Wednesday, 5 October 2016

You cannot be serious

The 26th Ig Nobel Prizes were awarded last month and remind us that humour, satire and science do (occasionally) rub shoulders. A well deserved $10tn Zimbabwean note went to those honoured. Worthy of special mention in this year’s crop of winners include:  a study on the effects of wearing polyester, cotton, or wool trousers on the sex life of rats, and for conducting similar tests with human males; and work assessing the perceived personalities of rocks, from a sales and marketing perspective.

Monday, 3 October 2016

There is nothing new under the sun

Low Energy Nuclear Reactions (LENR) sounds like a serious new field of study but what if one attaches the more colloquial title of cold fusion? Whatever did happened to Pons and Fleischmann? However with the lure of cheap energy and as potential funding issues surface LENR is attracting debate and major questions relating to fact or fraud being posed.

I believe that one Isaac Newton contributed a few things to science but managed to spend years working on alchemy and the occult, including the Philosopher's Stone. Were his grant applications peer reviewed?

Friday, 30 September 2016

1898 drone

Excerpts of the patent granted to Tesla on Nov. 8, 1898 were posted online last month by technologist Matthew Schroyer.

Monday, 26 September 2016

Fringe fun

Donor card joke named funniest at Edinburgh Fringe

Friday, 23 September 2016

Packaged food

Edible food packaging made from milk proteins (video)

Shrinking proton

Proton radius mystery deepens as deuterium measurement comes up short

Wednesday, 21 September 2016

Less droop?

New method for making green LEDs enhances their efficiency and brightness

Monday, 19 September 2016

Lunar permission

Private company wins US clearance to fly to the moon

Friday, 16 September 2016

Green turns blue

Two Become One: How to Turn Green Light Blue

Wednesday, 14 September 2016

Dense electron pairs

Using MBE to grown copper oxide cuprates, with lanthanum and strontium, analysis by a BNL team has shown that the high temperature superconductivity behaviour of these materials is determined by the density of electron pairs.

Monday, 12 September 2016

Top 100 awards

The finalists for the annual R&D 100 Awards have been announced.
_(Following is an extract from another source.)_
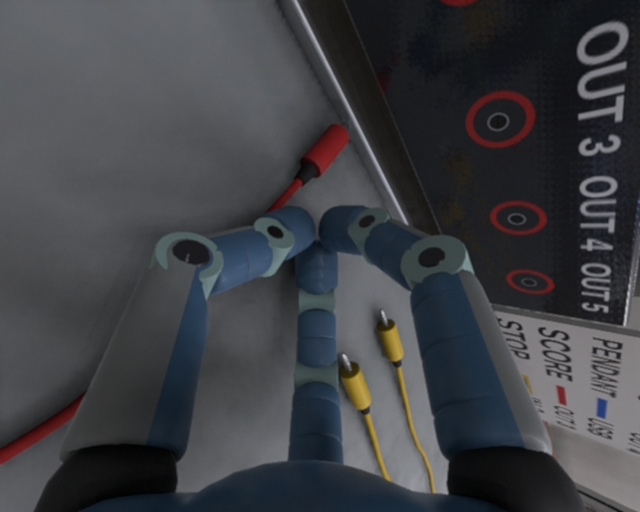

The Awards aim to identify and celebrate the top technology products of the year.

Friday, 9 September 2016

Optically-switchable, all-dielectric metamaterials

Researchers have harnessed non-volatile, amorphous-crystalline transitions in the chalcogenide phase-change medium germanium antimony telluride to realize optically-switchable, all-dielectric metamaterials.
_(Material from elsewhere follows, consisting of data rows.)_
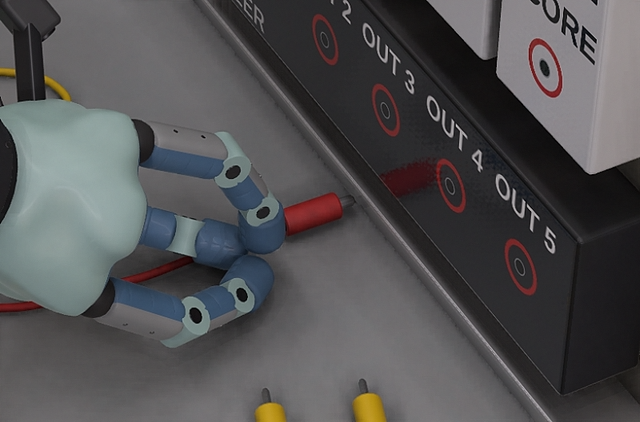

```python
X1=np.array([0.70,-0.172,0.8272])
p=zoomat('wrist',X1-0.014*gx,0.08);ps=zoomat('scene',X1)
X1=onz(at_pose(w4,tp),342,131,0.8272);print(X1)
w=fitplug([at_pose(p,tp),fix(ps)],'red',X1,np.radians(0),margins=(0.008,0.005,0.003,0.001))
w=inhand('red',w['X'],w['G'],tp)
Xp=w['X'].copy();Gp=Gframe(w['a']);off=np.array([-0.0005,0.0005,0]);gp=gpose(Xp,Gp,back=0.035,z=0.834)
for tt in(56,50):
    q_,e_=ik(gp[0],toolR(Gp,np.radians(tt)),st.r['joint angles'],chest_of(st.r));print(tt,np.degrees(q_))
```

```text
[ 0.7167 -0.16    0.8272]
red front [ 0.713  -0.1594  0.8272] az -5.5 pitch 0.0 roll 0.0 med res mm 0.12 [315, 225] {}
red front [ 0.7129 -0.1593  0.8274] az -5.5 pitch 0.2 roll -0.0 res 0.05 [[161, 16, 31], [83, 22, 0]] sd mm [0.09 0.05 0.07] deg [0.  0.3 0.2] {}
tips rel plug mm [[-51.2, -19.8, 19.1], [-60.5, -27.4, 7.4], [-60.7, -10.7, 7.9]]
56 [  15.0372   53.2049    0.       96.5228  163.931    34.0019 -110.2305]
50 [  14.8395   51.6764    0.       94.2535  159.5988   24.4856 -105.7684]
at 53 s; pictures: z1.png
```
Wednesday, 7 September 2016

Reel alert

Worrying news last month for the bagpipe fraternity. A lack of hygiene and poor cleaning of an instrument probably led to a fatal case of bagpipe lung or hypersensitivity pneumonitis. Mould and fungi accumulated within the instrument were considered to be the cause. For those few readers who do not regularly play bagpipe reels please enjoy this link.

Monday, 5 September 2016

Will the force be with us?

Is there a fifth force to go along with gravity, electromagnetism and the strong and weak nuclear forces? Experimental work in Hungary in 2015 looking for dark photons has recently been revisited by theorists at UC Irvine. Their analysis favours an interpretation based not on particles or dark photons but on the presence of a fifth fundamental force. I trust that alternative conclusions based on the lawnmower conjecture have been considered and eliminated.

Friday, 2 September 2016

New names

The proposed names for elements 113, 115, 117 and 118 are nihonium, moscovium, tennessine and oganesson respectively, the International Union of Pure and Applied Chemistry (Iupac) has announced. ‘It’s an exciting day for the world,’ says Lynn Soby, Iupac’s executive director.
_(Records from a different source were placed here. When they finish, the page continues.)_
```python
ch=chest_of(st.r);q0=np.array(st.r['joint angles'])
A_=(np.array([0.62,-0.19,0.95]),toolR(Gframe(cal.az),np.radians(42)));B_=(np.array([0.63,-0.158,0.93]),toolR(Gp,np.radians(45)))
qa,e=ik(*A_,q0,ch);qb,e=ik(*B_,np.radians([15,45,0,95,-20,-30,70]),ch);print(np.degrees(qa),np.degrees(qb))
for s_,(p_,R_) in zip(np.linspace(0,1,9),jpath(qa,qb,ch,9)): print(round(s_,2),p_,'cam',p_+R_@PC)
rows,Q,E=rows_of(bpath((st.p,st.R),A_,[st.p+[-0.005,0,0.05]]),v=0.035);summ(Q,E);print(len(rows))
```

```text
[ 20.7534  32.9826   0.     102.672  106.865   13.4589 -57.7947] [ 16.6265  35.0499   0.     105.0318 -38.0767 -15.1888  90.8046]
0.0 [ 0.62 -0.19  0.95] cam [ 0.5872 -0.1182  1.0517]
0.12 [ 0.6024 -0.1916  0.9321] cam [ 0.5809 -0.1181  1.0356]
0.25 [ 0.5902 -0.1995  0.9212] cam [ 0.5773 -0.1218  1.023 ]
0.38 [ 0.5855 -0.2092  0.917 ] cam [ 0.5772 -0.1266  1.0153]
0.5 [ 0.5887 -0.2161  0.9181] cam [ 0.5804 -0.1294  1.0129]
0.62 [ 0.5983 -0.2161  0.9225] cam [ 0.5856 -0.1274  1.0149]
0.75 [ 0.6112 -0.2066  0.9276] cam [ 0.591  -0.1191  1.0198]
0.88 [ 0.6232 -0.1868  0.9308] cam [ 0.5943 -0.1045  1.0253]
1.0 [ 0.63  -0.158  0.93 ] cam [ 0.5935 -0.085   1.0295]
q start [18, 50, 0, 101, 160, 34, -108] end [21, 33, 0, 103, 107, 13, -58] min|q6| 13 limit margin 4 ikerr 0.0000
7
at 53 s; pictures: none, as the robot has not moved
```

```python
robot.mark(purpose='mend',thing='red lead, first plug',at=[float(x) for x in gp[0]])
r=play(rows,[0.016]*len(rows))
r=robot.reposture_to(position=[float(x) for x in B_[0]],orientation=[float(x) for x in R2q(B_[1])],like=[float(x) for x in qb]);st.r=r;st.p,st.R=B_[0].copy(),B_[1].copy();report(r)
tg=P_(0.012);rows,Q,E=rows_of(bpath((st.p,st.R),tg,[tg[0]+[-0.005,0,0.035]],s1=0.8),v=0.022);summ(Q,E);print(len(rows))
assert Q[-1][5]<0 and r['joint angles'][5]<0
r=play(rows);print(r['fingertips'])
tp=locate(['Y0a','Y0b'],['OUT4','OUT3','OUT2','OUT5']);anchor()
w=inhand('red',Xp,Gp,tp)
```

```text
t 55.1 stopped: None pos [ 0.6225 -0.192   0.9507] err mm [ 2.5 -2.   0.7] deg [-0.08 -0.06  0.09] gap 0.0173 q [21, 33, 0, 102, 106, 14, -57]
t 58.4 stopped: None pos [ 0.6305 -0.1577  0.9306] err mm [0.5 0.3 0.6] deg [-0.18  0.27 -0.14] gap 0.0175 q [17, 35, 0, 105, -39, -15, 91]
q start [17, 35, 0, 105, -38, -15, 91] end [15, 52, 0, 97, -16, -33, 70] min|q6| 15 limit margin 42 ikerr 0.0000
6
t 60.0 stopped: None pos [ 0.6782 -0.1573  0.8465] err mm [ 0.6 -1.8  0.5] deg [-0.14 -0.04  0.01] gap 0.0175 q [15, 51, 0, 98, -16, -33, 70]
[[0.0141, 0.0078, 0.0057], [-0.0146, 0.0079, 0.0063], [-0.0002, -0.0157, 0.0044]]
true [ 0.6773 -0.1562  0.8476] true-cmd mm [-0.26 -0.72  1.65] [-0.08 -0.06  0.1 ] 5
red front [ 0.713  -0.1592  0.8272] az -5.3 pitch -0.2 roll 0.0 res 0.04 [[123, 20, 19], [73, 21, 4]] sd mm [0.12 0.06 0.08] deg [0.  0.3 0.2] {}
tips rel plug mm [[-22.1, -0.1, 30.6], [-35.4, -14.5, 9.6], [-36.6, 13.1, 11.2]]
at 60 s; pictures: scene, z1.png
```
Thursday, 1 September 2016

Thought for the month

“Success comprises in itself the seeds of its own decline and sport is not spared by this law.” Pierre, baron de Coubertin (1863 – 1937).

Wednesday, 31 August 2016

Chicken fun

The chicken is basically the hipster kid of the animal world: mostly harmless to others, it’s primarily concerned with its own narrow interests, and it’s generally looked down upon by other, supposedly more evolved species.